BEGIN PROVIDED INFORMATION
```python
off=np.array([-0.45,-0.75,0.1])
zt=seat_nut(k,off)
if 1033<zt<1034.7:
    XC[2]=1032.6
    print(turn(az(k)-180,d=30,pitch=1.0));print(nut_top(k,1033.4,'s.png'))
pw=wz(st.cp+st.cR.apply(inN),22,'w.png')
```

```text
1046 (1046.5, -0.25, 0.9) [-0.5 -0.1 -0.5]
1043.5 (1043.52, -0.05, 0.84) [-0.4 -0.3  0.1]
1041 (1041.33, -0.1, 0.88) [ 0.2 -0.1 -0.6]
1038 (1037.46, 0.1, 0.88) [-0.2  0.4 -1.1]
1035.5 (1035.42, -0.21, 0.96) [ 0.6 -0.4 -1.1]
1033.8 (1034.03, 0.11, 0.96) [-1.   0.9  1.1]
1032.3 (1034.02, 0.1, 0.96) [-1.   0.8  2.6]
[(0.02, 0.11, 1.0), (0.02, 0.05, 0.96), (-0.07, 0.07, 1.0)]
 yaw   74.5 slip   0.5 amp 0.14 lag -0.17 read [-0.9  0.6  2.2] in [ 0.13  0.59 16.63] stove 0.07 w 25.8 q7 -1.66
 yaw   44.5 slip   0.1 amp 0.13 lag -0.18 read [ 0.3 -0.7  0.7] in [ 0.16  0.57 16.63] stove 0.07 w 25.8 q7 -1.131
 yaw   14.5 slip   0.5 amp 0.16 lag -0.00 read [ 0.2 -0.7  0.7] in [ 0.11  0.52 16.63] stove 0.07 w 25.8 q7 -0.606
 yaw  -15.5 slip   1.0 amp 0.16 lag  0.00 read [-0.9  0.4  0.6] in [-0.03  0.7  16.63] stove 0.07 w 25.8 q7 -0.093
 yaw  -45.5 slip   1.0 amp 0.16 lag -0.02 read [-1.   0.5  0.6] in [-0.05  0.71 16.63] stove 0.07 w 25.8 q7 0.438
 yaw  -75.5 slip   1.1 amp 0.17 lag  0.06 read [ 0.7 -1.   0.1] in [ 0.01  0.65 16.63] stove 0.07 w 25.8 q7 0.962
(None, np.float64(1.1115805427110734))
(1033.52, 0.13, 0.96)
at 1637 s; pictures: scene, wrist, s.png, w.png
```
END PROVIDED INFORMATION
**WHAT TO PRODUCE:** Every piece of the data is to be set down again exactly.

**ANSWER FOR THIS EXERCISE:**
```python
off=np.array([-0.45,-0.75,0.1])
zt=seat_nut(k,off)
if 1033<zt<1034.7:
    XC[2]=1032.6
    print(turn(az(k)-180,d=30,pitch=1.0));print(nut_top(k,1033.4,'s.png'))
pw=wz(st.cp+st.cR.apply(inN),22,'w.png')
```

```text
1046 (1046.5, -0.25, 0.9) [-0.5 -0.1 -0.5]
1043.5 (1043.52, -0.05, 0.84) [-0.4 -0.3  0.1]
1041 (1041.33, -0.1, 0.88) [ 0.2 -0.1 -0.6]
1038 (1037.46, 0.1, 0.88) [-0.2  0.4 -1.1]
1035.5 (1035.42, -0.21, 0.96) [ 0.6 -0.4 -1.1]
1033.8 (1034.03, 0.11, 0.96) [-1.   0.9  1.1]
1032.3 (1034.02, 0.1, 0.96) [-1.   0.8  2.6]
[(0.02, 0.11, 1.0), (0.02, 0.05, 0.96), (-0.07, 0.07, 1.0)]
 yaw   74.5 slip   0.5 amp 0.14 lag -0.17 read [-0.9  0.6  2.2] in [ 0.13  0.59 16.63] stove 0.07 w 25.8 q7 -1.66
 yaw   44.5 slip   0.1 amp 0.13 lag -0.18 read [ 0.3 -0.7  0.7] in [ 0.16  0.57 16.63] stove 0.07 w 25.8 q7 -1.131
 yaw   14.5 slip   0.5 amp 0.16 lag -0.00 read [ 0.2 -0.7  0.7] in [ 0.11  0.52 16.63] stove 0.07 w 25.8 q7 -0.606
 yaw  -15.5 slip   1.0 amp 0.16 lag  0.00 read [-0.9  0.4  0.6] in [-0.03  0.7  16.63] stove 0.07 w 25.8 q7 -0.093
 yaw  -45.5 slip   1.0 amp 0.16 lag -0.02 read [-1.   0.5  0.6] in [-0.05  0.71 16.63] stove 0.07 w 25.8 q7 0.438
 yaw  -75.5 slip   1.1 amp 0.17 lag  0.06 read [ 0.7 -1.   0.1] in [ 0.01  0.65 16.63] stove 0.07 w 25.8 q7 0.962
(None, np.float64(1.1115805427110734))
(1033.52, 0.13, 0.96)
at 1637 s; pictures: scene, wrist, s.png, w.png
```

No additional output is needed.